Autowerbung und Frauen


Seminararbeit, 2005

7 Seiten, Note: 2,0


Leseprobe

Autowerbung und Frauen

1.1 Einleitung

Autowerbung und hübsche Frauen gehören zusammen wie Pech und Schwefel. Die wichtigste weltweite Autoausstellung findet alljährlich im März in Genf statt. Es gehört zum guten Bild, dass sich der Autobauer sein Prestigeobjekt mit einer attraktiv gekleideten Dame ziert. Man kann aufgrund der Emanzipation sehen, dass sich die Frau in der Werbung mittlerweile meistens nicht nur mehr leicht bekleidet sich auf der Motorhaube räkelt, sondern dass die Frau als Beifahrerin eine beneidenswerte „Begleitung“ abgibt (vgl. http://www.lespress.de/052004/texte052004/frauenundautos052004.html, 10.01.2005).

Abbildung in dieser Leseprobe nicht enthalten

(Abbildung 1, www.anni-friesinger.de, 10.01.2005)

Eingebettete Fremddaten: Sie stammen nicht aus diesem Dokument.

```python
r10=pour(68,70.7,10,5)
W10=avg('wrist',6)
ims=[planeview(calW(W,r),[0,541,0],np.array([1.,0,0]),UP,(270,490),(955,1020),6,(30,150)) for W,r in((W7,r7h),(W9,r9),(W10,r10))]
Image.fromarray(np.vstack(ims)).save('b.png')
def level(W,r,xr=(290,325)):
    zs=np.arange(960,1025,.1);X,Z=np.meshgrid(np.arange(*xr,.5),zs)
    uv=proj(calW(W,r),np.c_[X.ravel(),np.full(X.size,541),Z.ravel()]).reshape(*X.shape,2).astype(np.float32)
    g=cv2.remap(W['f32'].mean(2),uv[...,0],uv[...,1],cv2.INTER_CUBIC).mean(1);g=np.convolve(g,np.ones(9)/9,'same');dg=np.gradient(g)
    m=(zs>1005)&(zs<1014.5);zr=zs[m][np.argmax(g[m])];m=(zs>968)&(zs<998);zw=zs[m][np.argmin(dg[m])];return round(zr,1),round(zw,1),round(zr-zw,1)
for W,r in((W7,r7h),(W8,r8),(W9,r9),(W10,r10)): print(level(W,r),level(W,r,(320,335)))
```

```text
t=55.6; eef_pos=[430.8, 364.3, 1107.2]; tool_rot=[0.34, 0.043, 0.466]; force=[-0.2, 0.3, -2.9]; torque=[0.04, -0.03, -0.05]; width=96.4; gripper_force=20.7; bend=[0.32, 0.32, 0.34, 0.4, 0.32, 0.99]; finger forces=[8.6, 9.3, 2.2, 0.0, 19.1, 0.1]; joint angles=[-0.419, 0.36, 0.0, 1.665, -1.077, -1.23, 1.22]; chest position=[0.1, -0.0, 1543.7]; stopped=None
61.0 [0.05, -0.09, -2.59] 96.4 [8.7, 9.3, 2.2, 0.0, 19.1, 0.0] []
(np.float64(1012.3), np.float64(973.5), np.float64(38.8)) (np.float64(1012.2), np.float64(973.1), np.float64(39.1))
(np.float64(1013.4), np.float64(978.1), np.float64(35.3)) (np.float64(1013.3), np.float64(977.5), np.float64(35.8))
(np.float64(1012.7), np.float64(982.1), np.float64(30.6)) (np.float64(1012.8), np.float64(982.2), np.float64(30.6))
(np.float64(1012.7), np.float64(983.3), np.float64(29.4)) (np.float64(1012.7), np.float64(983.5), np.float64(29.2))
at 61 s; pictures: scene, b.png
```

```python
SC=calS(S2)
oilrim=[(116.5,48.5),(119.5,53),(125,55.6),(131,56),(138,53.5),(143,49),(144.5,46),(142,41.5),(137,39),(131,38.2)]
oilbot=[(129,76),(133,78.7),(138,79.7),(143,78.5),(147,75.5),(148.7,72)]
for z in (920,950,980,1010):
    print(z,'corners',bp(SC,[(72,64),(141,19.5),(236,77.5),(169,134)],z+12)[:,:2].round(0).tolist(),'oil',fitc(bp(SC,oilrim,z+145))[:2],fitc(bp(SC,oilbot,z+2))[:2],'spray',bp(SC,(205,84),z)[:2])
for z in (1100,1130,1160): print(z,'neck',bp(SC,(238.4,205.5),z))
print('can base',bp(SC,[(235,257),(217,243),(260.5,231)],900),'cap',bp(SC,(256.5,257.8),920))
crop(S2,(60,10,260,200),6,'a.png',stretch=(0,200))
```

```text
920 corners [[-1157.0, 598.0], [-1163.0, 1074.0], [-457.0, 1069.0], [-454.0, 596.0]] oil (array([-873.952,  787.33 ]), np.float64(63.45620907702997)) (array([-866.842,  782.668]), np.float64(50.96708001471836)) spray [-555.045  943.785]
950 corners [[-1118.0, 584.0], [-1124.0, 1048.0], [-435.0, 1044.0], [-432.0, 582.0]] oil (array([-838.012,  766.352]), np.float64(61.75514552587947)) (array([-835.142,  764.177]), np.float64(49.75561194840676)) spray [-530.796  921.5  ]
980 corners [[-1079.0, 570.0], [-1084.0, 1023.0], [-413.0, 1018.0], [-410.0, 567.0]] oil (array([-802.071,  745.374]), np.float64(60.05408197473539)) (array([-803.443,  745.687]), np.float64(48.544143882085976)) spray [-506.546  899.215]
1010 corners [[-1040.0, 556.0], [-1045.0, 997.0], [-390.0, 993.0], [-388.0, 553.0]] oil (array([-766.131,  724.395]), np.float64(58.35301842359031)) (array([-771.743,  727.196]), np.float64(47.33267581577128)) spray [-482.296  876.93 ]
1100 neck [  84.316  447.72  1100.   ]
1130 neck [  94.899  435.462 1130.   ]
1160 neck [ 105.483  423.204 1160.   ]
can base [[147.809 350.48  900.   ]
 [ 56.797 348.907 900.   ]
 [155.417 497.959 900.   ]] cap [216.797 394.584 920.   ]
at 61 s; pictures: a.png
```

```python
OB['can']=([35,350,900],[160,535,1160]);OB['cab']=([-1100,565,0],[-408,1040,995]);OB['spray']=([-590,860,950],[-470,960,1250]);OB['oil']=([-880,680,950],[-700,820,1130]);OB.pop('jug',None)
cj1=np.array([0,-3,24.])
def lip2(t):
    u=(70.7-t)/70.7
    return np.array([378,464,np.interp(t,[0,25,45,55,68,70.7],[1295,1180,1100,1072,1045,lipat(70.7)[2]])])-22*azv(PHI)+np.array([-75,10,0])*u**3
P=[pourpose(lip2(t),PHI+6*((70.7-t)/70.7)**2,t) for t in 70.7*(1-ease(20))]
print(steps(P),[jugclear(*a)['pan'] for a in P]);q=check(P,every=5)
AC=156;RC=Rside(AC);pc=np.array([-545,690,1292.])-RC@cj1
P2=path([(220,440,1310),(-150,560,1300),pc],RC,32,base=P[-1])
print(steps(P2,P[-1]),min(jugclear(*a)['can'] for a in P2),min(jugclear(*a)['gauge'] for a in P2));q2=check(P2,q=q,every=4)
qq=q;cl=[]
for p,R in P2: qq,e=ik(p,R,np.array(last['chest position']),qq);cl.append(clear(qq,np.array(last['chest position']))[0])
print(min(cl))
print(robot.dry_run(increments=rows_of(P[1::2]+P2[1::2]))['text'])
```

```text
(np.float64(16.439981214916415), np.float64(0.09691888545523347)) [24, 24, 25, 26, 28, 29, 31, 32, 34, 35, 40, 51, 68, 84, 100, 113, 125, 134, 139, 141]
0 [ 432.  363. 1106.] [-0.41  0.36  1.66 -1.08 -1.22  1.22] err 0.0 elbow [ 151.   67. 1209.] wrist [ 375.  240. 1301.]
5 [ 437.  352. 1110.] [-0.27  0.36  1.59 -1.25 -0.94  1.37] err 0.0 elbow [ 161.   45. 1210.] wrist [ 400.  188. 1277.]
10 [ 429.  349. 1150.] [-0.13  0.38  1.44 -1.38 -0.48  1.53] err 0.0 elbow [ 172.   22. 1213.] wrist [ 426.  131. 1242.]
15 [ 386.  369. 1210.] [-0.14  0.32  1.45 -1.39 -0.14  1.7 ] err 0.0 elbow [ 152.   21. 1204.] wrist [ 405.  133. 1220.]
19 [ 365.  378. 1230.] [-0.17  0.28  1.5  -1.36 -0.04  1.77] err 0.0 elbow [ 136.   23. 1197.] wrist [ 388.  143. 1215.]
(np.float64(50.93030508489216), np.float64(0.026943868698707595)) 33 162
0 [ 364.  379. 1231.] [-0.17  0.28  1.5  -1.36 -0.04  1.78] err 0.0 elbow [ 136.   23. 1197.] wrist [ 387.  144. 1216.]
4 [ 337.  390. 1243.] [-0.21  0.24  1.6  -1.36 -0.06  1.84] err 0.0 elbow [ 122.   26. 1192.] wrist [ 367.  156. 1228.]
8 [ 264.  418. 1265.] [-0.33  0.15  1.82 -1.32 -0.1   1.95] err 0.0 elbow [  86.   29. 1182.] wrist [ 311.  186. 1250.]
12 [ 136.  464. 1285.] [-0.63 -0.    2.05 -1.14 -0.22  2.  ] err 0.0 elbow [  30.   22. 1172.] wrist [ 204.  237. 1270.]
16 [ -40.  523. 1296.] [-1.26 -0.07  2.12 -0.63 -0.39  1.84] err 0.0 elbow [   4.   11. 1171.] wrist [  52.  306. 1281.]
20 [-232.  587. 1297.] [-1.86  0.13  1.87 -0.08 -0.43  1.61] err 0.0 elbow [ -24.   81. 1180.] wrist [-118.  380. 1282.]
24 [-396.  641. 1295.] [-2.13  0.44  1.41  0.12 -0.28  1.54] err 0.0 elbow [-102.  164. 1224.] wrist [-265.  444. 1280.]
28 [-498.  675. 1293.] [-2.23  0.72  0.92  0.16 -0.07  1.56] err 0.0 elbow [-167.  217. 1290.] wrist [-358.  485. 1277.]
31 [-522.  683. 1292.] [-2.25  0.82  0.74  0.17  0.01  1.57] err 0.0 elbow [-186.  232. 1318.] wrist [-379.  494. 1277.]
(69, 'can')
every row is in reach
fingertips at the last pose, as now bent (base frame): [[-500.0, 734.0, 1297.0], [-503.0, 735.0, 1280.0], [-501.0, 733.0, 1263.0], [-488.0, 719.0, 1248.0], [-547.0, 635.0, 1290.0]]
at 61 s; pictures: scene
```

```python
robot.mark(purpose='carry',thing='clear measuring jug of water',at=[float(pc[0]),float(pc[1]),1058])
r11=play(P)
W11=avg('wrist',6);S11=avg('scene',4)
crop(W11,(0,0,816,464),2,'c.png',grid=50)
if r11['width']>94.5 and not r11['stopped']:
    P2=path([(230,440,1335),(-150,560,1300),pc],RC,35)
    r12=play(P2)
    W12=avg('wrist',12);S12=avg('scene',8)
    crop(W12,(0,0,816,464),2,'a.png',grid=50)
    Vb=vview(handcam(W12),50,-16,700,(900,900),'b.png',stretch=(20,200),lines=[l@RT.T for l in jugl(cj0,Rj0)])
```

1.2 Anfänge der Autowerbung

Doch bereits in den 20er Jahren des 20. Jahrhundertes gab es diese Tendenz, dass eine Autowerbung ohne Frauen nicht sinnvoll sei. In Bezug auf die Autowerbung um 1925 konnte man sehen, dass sich das Automobil als Luxusgut für die gut situierte Schicht etablierte. Selbst in diesen Jahren waren die meisten Werbeplakate für Autos mit Damen „verziert“. Die

Welt der Damen verkörperte die Werte des Konsums, die Welt der Jugend verkörperte das Neue; deshalb waren es junge Frauen, die auf ersten Werbebildern zum Kauf des Luxusgutes anregen sollten (vgl. Sachs 1984, S. 55f.).

1.3. Auto sucht Begleitung

„Am 6.2. 1898 konstituierte sich der Automobilclub von Österreich, der Vorläufer des ÖAMTC. Der Name wurde am 20. März 1898 in Österreichischer Automobil-Club geändert. Frauen durften dem Österreichischen Automobil Club im Unterschied zur Radfahrsektion , dem Touring Club, wie in der außerordentlichen Generalversammlung vom 20.März 1898 festgelegt wurde, nur als „außergewöhnliche Mitglieder“ beitreten. Durch die Hausordnung wurde ihr Wirkungskreis noch weiter eingeschränkt. Damen haben in die Clublokalitäten keinen Zutritt, doch kann ihnen das Präsidium von Fall zu Fall denselben ausnahmsweise gestatten. Der ÖAC erhielt 1898 von der Nesselsdorfer Waggonbau Fabrik (Tatra) zwei Übungsautomobile geschenkt. Damen konnten die Benutzung dieser Fahrzeuge „nur in Begleitung eines fahrkundigen Mietgliedes oder Club-Maschinisten gestattet werden“ (zit.Sandgruber, Frauensachen-Männerdinge Teil 8, S.12).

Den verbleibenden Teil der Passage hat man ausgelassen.